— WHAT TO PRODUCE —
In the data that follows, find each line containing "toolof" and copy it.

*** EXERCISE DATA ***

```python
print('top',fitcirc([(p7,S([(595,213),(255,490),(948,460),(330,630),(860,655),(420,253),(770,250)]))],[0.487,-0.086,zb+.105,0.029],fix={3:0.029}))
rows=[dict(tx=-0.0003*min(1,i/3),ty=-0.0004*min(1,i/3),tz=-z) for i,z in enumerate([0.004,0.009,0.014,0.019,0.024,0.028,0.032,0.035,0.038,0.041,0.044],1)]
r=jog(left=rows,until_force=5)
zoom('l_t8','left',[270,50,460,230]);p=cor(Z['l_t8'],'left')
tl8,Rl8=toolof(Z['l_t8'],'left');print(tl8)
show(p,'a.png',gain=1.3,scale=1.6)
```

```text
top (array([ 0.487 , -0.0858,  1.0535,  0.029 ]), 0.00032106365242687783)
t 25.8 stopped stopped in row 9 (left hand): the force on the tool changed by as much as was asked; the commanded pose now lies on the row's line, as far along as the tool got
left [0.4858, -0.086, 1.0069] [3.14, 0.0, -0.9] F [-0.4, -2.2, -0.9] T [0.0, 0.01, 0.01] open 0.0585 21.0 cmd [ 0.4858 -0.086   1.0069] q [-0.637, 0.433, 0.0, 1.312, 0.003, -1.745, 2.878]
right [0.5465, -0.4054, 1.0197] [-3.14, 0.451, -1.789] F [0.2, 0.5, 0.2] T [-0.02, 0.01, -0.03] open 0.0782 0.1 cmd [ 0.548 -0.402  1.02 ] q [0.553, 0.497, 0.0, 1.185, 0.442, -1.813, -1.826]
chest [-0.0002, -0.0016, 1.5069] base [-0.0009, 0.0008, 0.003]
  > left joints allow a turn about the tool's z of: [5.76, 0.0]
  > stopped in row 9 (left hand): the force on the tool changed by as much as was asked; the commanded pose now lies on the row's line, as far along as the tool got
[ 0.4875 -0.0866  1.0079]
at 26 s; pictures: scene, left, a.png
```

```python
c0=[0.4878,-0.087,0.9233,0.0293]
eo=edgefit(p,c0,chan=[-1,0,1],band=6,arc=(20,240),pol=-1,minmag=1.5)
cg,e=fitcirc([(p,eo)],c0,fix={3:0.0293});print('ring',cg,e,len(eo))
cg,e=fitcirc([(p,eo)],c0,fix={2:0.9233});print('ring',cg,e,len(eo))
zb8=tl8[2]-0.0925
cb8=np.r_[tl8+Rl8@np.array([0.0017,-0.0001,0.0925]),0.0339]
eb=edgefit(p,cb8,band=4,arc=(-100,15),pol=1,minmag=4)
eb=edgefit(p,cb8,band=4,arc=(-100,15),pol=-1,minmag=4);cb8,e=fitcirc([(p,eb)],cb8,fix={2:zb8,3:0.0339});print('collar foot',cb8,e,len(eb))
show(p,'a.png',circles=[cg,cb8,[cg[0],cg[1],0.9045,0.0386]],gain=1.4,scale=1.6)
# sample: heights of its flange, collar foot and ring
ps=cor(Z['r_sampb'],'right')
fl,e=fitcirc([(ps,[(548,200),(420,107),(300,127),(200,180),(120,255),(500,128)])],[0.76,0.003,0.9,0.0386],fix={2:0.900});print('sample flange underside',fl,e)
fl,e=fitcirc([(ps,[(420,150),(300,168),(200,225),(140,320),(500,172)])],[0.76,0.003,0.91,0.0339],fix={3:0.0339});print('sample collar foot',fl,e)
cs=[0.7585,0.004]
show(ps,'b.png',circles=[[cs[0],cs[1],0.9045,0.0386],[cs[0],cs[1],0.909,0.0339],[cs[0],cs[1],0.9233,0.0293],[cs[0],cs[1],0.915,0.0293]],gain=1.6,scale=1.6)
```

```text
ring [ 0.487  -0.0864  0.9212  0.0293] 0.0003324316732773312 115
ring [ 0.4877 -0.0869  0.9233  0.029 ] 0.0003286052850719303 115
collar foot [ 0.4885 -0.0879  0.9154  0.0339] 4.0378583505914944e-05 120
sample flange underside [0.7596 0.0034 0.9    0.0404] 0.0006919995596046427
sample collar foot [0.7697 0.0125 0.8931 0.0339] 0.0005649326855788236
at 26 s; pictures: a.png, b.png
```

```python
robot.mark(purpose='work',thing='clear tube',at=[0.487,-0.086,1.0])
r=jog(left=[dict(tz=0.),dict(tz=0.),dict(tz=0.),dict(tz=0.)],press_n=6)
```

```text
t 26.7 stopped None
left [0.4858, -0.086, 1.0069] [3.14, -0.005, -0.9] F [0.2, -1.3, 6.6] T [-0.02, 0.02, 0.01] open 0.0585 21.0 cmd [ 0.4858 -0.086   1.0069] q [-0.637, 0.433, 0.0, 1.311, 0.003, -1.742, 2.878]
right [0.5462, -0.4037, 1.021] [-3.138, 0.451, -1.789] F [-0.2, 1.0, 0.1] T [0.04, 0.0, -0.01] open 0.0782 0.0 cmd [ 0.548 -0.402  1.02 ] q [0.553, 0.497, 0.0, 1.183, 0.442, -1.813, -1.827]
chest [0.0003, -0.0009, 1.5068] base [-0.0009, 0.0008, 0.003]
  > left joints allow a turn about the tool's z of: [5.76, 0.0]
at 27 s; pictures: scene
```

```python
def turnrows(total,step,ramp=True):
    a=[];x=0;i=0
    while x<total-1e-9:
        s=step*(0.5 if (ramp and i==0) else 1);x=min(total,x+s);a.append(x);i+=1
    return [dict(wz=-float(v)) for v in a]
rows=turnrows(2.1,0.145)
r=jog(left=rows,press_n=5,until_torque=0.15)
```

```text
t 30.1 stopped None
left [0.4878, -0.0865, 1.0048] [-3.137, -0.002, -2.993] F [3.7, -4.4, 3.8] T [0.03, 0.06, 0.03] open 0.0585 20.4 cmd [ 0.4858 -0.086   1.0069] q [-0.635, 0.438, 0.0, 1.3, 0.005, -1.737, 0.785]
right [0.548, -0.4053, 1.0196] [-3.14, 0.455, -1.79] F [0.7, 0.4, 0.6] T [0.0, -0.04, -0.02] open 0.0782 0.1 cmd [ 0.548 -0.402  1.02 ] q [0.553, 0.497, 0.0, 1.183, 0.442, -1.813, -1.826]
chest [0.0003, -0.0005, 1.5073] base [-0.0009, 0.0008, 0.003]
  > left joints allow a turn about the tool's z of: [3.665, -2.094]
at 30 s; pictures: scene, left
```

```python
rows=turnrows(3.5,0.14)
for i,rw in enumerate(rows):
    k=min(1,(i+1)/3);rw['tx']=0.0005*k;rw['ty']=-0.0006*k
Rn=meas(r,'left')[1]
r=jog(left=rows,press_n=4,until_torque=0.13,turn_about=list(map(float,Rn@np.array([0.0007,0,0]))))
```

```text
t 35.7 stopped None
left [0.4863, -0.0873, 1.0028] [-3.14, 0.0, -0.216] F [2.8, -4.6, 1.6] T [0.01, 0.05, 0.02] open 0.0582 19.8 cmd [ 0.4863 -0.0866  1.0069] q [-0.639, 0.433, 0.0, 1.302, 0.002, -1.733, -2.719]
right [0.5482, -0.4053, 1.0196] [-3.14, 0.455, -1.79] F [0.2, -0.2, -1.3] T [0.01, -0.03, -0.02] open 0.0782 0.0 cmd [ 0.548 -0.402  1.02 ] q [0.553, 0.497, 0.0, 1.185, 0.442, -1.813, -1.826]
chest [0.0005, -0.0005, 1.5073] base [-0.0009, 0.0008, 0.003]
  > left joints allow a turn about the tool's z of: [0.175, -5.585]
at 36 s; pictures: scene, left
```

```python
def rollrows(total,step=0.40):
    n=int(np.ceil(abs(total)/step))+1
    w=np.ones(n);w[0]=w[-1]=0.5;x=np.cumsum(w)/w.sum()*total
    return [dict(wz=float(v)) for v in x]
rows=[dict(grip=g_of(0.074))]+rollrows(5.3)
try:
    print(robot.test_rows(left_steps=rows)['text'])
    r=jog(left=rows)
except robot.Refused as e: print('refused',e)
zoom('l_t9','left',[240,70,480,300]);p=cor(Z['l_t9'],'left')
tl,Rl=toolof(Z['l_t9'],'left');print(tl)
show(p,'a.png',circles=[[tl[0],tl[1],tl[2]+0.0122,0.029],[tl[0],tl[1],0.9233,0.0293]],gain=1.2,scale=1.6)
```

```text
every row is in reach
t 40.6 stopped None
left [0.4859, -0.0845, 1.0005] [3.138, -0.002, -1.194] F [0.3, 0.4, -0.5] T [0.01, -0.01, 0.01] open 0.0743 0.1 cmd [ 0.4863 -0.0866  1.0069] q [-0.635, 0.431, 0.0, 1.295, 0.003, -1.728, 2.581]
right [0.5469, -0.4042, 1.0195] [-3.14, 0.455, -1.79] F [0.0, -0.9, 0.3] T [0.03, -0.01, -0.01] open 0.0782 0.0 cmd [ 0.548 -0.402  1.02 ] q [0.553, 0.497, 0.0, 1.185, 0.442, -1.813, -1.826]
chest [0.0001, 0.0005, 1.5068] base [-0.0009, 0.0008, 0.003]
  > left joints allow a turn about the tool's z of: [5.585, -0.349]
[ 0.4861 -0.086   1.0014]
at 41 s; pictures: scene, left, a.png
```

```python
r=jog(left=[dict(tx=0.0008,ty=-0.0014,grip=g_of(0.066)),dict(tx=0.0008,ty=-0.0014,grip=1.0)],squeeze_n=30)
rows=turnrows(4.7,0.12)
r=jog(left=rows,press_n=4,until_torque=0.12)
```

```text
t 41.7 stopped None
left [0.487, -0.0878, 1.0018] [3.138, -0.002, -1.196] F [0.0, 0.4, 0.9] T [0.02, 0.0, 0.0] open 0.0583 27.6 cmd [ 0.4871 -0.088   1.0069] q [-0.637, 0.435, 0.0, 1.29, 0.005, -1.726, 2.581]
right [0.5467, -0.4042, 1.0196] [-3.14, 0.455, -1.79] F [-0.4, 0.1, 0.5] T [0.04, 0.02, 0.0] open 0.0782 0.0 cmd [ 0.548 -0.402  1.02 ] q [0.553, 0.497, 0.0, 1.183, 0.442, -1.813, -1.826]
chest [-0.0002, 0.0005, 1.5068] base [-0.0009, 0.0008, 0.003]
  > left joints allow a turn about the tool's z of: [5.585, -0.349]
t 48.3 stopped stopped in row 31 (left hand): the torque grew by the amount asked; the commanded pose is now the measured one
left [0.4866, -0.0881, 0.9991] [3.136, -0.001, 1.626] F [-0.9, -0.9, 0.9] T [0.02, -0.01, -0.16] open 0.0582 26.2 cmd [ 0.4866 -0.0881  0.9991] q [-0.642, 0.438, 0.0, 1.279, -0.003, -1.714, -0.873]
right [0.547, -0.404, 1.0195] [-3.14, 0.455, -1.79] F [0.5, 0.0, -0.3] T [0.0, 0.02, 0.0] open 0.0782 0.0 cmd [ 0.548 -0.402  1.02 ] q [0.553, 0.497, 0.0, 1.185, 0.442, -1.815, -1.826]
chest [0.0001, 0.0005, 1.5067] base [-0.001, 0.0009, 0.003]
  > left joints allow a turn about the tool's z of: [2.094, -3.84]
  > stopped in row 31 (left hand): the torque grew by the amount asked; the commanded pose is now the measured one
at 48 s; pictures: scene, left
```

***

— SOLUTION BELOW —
tl8,Rl8=toolof(Z['l_t8'],'left');print(tl8)
tl,Rl=toolof(Z['l_t9'],'left');print(tl)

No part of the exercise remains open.